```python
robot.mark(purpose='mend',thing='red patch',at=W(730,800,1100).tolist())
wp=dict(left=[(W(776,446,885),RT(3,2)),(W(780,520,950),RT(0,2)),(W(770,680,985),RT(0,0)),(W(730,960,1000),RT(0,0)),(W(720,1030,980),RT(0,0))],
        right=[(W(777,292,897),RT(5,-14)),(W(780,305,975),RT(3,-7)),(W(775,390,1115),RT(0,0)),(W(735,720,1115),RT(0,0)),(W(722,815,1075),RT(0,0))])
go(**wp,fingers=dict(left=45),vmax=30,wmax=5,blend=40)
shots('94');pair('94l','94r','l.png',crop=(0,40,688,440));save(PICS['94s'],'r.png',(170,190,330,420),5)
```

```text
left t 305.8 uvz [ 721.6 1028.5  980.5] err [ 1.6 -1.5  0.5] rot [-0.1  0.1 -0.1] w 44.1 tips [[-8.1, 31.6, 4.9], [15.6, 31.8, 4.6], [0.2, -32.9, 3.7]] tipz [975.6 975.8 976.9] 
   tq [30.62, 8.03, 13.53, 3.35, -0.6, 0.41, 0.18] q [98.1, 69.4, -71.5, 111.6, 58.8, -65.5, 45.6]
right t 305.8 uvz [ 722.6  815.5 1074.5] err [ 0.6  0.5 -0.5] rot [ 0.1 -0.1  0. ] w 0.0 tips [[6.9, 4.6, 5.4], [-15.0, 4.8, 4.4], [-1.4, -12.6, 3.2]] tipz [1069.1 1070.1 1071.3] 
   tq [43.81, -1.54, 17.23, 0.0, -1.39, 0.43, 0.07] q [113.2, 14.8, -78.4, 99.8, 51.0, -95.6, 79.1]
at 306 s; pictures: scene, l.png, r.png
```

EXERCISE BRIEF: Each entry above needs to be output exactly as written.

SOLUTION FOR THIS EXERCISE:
```python
robot.mark(purpose='mend',thing='red patch',at=W(730,800,1100).tolist())
wp=dict(left=[(W(776,446,885),RT(3,2)),(W(780,520,950),RT(0,2)),(W(770,680,985),RT(0,0)),(W(730,960,1000),RT(0,0)),(W(720,1030,980),RT(0,0))],
        right=[(W(777,292,897),RT(5,-14)),(W(780,305,975),RT(3,-7)),(W(775,390,1115),RT(0,0)),(W(735,720,1115),RT(0,0)),(W(722,815,1075),RT(0,0))])
go(**wp,fingers=dict(left=45),vmax=30,wmax=5,blend=40)
shots('94');pair('94l','94r','l.png',crop=(0,40,688,440));save(PICS['94s'],'r.png',(170,190,330,420),5)
```

```text
left t 305.8 uvz [ 721.6 1028.5  980.5] err [ 1.6 -1.5  0.5] rot [-0.1  0.1 -0.1] w 44.1 tips [[-8.1, 31.6, 4.9], [15.6, 31.8, 4.6], [0.2, -32.9, 3.7]] tipz [975.6 975.8 976.9] 
   tq [30.62, 8.03, 13.53, 3.35, -0.6, 0.41, 0.18] q [98.1, 69.4, -71.5, 111.6, 58.8, -65.5, 45.6]
right t 305.8 uvz [ 722.6  815.5 1074.5] err [ 0.6  0.5 -0.5] rot [ 0.1 -0.1  0. ] w 0.0 tips [[6.9, 4.6, 5.4], [-15.0, 4.8, 4.4], [-1.4, -12.6, 3.2]] tipz [1069.1 1070.1 1071.3] 
   tq [43.81, -1.54, 17.23, 0.0, -1.39, 0.43, 0.07] q [113.2, 14.8, -78.4, 99.8, 51.0, -95.6, 79.1]
at 306 s; pictures: scene, l.png, r.png
```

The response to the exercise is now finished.